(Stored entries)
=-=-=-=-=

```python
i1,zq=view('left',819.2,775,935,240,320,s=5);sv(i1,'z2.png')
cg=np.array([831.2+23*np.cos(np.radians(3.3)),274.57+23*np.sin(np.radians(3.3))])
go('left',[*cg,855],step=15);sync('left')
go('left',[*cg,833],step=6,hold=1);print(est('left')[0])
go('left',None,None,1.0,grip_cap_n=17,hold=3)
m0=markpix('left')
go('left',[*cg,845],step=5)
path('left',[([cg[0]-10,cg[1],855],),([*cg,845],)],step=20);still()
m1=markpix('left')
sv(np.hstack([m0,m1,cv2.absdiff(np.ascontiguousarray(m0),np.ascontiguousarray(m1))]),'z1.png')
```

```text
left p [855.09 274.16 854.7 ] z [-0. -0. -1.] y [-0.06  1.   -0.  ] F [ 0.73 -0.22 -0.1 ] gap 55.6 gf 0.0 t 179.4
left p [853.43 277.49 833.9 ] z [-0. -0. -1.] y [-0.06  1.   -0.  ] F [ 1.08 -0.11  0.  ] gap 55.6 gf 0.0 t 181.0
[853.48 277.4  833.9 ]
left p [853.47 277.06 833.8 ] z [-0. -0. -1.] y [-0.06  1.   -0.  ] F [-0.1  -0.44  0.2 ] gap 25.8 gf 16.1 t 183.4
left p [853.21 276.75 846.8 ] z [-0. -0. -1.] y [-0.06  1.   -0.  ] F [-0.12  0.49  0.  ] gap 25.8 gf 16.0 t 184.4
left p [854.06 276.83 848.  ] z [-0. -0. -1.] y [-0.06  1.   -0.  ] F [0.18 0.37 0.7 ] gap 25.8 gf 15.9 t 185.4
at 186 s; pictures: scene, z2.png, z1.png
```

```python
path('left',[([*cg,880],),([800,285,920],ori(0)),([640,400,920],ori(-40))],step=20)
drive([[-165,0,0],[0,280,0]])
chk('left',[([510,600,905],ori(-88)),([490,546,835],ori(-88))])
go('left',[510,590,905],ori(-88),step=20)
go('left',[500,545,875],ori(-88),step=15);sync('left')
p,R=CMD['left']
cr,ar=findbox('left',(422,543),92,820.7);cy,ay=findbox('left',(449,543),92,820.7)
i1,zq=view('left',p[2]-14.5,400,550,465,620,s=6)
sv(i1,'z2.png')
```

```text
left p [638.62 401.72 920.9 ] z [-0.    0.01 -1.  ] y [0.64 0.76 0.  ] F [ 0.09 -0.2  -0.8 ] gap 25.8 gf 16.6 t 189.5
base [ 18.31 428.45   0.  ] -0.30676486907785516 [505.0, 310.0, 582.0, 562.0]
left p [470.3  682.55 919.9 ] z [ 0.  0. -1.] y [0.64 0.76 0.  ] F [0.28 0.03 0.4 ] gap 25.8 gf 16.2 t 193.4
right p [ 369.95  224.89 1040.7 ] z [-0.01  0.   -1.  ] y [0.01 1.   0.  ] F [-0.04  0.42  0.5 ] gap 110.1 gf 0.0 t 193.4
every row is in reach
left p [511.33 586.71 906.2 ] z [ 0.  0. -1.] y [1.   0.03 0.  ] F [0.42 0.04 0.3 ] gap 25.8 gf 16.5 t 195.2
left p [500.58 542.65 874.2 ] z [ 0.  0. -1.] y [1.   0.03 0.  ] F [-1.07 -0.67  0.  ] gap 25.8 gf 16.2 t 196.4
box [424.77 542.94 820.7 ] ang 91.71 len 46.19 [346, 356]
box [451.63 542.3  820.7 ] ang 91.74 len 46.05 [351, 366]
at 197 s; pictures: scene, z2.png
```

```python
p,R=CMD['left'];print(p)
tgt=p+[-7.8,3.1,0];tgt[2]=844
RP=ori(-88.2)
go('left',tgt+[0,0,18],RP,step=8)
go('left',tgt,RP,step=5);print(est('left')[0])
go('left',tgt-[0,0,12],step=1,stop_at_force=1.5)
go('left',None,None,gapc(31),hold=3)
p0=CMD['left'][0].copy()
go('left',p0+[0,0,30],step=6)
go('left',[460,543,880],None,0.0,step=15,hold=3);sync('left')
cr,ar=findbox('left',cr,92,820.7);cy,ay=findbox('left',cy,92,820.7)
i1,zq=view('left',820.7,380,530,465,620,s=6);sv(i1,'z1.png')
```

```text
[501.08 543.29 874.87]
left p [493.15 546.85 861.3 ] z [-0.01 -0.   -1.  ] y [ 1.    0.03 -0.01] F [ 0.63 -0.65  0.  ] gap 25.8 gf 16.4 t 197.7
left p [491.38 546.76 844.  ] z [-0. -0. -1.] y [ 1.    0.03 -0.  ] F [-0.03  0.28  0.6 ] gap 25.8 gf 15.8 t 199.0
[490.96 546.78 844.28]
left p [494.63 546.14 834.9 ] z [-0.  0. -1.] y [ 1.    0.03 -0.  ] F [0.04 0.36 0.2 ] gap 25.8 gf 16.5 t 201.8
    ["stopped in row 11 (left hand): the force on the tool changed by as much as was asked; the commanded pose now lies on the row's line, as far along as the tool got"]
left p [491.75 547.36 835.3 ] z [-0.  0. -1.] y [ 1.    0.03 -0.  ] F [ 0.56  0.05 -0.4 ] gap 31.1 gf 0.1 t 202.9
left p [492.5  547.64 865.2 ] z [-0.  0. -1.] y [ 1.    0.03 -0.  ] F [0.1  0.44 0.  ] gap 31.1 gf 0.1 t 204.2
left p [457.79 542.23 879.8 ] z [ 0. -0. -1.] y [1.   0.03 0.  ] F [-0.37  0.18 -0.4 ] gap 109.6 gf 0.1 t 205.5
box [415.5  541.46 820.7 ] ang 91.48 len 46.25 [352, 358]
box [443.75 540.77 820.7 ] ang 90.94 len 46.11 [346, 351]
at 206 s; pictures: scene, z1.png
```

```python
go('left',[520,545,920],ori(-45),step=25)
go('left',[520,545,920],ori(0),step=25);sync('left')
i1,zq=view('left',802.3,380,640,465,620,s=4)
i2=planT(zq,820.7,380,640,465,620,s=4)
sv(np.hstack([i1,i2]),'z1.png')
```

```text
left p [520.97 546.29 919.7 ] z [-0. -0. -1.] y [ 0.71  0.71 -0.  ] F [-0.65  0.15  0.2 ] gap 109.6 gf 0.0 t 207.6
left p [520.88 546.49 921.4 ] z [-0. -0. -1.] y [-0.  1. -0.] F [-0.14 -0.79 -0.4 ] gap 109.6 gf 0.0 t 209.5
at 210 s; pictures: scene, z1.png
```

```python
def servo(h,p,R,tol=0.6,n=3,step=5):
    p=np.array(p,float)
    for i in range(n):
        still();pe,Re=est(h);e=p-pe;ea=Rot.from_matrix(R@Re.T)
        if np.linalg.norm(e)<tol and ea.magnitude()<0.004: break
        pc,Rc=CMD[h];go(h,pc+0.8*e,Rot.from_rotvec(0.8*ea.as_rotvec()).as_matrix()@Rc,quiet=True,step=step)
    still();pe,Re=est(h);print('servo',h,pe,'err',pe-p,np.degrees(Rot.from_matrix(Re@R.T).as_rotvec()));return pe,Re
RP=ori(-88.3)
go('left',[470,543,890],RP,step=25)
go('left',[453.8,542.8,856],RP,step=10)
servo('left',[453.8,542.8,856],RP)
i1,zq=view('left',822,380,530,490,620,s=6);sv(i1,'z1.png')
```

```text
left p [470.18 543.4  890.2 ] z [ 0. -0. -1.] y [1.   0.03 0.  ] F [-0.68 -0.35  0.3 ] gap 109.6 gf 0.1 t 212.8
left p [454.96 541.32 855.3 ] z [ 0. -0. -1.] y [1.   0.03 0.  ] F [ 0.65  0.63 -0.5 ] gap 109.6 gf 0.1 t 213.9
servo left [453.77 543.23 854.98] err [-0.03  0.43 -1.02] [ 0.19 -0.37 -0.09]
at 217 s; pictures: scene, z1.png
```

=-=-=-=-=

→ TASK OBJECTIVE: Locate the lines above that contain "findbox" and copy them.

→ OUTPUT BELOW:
cr,ar=findbox('left',(422,543),92,820.7);cy,ay=findbox('left',(449,543),92,820.7)
cr,ar=findbox('left',cr,92,820.7);cy,ay=findbox('left',cy,92,820.7)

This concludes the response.